Friday, October 23, 2015

“Railroad Train to Heaven”, Part 461: poem


Let’s rejoin our hero Arnold Schnabel here in the back seat of a Yellow taxi cab speeding through the streets of Manhattan on this rainy hot night, just as his driver “Al” is about to begin reciting a poem titled “The Song of the Lonely Cab Driver; or, a Ballad of the City Streets, in One Thousand and One Stanzas”...
 

(Kindly click here to read last week’s exciting chapter; if you are new here and wondering just what the hell this is all about then you should immediately go here and start reading this Gold View Award™-winning 57-volume memoir from the very beginning.)

“Yes, it’s true, Arnold Schnabel’s sprawling
chef-d'œuvre is ‘long’, and indeed it grows longer by the week as his neatly handwritten copybooks are transcribed and published, but – and I think I may speak for all of Arnold’s thousands of devoted fans – however long this glorious work is I should not wish it to be shorter – nay, quite the opposite!” – Harold Bloom, from his The World of Arnold Schnabel: An Introduction for Younger Readers.



Special guest illustrations by rhoda penmarq ateliers internationale™  – thanks, rhoda!




“Excuse me,” I said, leaning forward in my seat. “Before you start.”

“Yeah?” said the driver. “What is it?”

“Did you just say ‘one thousand and one stanzas’?”

“Yeah, what’re ya, hard of hearing? Like I told ya, the poem’s called ‘The Song of the Lonely Cab Driver' – that’s me – ’or, a Ballad of the City Streets, in One Thousand and One Stanzas’. And so, without further ado, here goes –”



“Um,” I broke in, making little waving motions with my hands, “excuse me, but if I could just ask one more question.”

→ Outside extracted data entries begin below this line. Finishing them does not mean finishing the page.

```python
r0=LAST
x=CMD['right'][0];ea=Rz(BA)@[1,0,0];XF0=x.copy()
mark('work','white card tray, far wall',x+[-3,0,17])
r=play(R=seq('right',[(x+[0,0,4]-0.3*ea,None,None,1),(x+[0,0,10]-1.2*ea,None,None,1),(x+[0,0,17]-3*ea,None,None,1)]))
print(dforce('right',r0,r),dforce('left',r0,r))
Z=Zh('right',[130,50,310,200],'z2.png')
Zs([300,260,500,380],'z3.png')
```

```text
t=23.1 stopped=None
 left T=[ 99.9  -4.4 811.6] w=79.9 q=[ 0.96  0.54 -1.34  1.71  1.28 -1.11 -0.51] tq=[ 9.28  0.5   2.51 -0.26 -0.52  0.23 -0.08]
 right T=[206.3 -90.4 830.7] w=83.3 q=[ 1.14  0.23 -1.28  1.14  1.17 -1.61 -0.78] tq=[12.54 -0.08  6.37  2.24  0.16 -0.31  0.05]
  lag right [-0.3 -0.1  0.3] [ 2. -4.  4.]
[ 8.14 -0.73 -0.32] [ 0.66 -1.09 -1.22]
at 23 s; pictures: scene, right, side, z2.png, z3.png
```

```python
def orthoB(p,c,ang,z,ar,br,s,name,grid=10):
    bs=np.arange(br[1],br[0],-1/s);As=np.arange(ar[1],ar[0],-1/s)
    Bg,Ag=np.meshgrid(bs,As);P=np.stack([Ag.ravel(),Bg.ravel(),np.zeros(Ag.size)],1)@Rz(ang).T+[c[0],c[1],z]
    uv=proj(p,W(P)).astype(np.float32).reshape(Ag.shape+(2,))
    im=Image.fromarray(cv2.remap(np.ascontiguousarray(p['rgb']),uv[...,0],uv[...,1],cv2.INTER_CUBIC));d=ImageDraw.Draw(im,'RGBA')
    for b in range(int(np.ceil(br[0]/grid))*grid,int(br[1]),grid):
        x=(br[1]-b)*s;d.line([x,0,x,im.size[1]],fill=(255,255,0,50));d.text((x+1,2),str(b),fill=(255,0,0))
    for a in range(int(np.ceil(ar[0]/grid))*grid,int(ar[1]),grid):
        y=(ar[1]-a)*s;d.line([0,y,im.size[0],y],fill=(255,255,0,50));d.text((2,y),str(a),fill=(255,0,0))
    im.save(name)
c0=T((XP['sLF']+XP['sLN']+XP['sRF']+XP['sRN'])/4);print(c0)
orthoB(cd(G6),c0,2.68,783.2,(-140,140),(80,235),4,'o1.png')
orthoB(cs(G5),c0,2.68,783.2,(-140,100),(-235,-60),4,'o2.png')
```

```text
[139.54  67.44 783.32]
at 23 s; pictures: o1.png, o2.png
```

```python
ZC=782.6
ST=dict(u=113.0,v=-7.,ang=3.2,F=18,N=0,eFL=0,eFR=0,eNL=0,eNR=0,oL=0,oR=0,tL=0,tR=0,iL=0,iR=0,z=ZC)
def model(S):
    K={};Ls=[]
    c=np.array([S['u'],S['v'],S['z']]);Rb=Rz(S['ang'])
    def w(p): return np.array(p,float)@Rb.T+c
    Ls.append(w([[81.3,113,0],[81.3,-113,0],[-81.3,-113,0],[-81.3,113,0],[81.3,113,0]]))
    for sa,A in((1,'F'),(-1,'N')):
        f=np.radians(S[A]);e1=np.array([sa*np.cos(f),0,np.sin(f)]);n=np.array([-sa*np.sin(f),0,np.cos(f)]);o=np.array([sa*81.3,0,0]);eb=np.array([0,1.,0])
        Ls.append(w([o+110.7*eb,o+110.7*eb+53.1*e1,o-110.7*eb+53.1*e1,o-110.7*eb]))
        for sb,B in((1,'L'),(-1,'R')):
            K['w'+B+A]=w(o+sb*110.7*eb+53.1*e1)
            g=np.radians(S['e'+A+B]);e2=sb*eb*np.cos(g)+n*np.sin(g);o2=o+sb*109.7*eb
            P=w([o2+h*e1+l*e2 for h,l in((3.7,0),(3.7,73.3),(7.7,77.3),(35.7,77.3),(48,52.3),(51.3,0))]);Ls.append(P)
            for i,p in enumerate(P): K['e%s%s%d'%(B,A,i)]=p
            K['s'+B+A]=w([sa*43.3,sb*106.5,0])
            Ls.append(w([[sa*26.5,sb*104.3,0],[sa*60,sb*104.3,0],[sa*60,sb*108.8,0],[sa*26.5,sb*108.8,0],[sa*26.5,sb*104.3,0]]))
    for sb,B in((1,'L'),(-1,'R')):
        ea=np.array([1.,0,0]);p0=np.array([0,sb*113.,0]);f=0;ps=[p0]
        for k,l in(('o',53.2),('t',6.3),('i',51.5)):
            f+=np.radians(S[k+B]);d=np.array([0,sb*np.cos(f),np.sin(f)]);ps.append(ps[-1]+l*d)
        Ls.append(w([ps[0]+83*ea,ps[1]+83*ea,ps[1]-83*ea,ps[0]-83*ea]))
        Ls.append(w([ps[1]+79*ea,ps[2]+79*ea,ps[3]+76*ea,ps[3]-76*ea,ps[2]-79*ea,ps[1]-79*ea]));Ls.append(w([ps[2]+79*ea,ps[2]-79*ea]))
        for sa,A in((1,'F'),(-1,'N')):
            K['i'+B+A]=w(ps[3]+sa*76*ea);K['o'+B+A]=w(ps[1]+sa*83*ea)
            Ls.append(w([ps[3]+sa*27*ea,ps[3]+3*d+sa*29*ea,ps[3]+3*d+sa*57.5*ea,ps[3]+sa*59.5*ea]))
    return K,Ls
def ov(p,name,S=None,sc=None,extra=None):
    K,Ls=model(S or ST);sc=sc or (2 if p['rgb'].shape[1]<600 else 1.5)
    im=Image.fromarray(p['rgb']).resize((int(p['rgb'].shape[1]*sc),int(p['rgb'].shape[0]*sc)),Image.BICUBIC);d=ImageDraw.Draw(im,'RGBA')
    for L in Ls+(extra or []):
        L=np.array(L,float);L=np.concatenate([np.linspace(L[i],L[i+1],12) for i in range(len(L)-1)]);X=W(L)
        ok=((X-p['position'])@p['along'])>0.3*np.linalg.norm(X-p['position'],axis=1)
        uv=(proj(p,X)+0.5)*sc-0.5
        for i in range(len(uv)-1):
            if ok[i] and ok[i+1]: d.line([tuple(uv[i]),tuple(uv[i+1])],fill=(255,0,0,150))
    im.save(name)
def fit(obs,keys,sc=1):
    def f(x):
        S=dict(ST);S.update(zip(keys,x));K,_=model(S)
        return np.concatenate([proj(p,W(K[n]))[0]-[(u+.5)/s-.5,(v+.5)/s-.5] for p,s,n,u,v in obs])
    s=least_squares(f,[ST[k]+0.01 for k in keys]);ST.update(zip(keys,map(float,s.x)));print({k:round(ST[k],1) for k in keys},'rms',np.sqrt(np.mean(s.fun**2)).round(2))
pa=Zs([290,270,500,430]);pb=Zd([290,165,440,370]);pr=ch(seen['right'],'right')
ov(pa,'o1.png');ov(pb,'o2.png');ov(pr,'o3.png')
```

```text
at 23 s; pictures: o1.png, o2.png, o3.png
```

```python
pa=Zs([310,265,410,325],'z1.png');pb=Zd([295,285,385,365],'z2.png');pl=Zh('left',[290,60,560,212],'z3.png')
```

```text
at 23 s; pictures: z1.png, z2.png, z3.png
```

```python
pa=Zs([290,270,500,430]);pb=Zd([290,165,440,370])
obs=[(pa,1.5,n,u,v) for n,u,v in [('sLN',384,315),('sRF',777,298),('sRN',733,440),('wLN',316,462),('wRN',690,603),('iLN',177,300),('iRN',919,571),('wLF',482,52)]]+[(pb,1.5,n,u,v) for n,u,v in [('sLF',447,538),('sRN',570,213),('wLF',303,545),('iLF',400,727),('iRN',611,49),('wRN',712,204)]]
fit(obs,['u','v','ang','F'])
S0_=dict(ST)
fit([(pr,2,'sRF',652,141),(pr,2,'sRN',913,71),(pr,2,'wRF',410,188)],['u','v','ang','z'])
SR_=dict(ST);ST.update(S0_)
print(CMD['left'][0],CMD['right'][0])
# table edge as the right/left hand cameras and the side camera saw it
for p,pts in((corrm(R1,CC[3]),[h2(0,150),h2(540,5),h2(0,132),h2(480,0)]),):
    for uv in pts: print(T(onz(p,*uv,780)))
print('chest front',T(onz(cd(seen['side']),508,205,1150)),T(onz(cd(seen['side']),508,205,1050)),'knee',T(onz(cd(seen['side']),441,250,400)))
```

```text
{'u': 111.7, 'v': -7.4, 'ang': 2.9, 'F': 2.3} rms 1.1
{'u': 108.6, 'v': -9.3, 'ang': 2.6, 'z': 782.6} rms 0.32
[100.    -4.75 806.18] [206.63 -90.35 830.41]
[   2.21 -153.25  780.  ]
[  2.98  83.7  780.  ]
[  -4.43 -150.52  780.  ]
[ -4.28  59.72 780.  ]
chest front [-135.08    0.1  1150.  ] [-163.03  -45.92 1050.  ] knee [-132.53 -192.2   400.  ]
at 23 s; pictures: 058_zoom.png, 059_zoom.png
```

Even through the cigar smoke that had by then replaced all of the air inside the cab I could see that the man was staring hard at me in his rear-view mirror, but at least he wasn’t turning all the way around to stare at me, not yet, anyway. 



“Okay,” he said. ”Sure. One more question. One.

“Thanks,” I said, “So, I just wanted to ask you, does your poem really have, like, one thousand and one stanzas?”

I shouldn’t have said that, because he threw his arm over the seat back and turned around to look at me, all the while steering the cab with his left hand through that crashing rain.

“Lemme ask you a question now,” he said.

“Okay,” I said, and probably if I were the author of one of those cheap novels I like to read I would have written, “’Okay,’ I said, nervously.”



“I mean, if that’s okay with you,” he said. “Me kinda answering your question with another question.”

“Sure,” I said.

“You’re positive,” he said.

“I think so,” I said.

“You think so,” he said. “But you’re not sure.”

“I’m not sure of anything,” I said.

“Awright,” he said. He tapped his cigar with his finger, and the ash and some attendant sparks tumbled down into the darkness of the footspace. “Fair enough. But it is okay I ask you a question.”

“Yes,” I said, and I suddenly remembered the revolver I still had in my seersucker jacket’s side pocket. It was probably too early to bring it out, but it was good to know I had that option.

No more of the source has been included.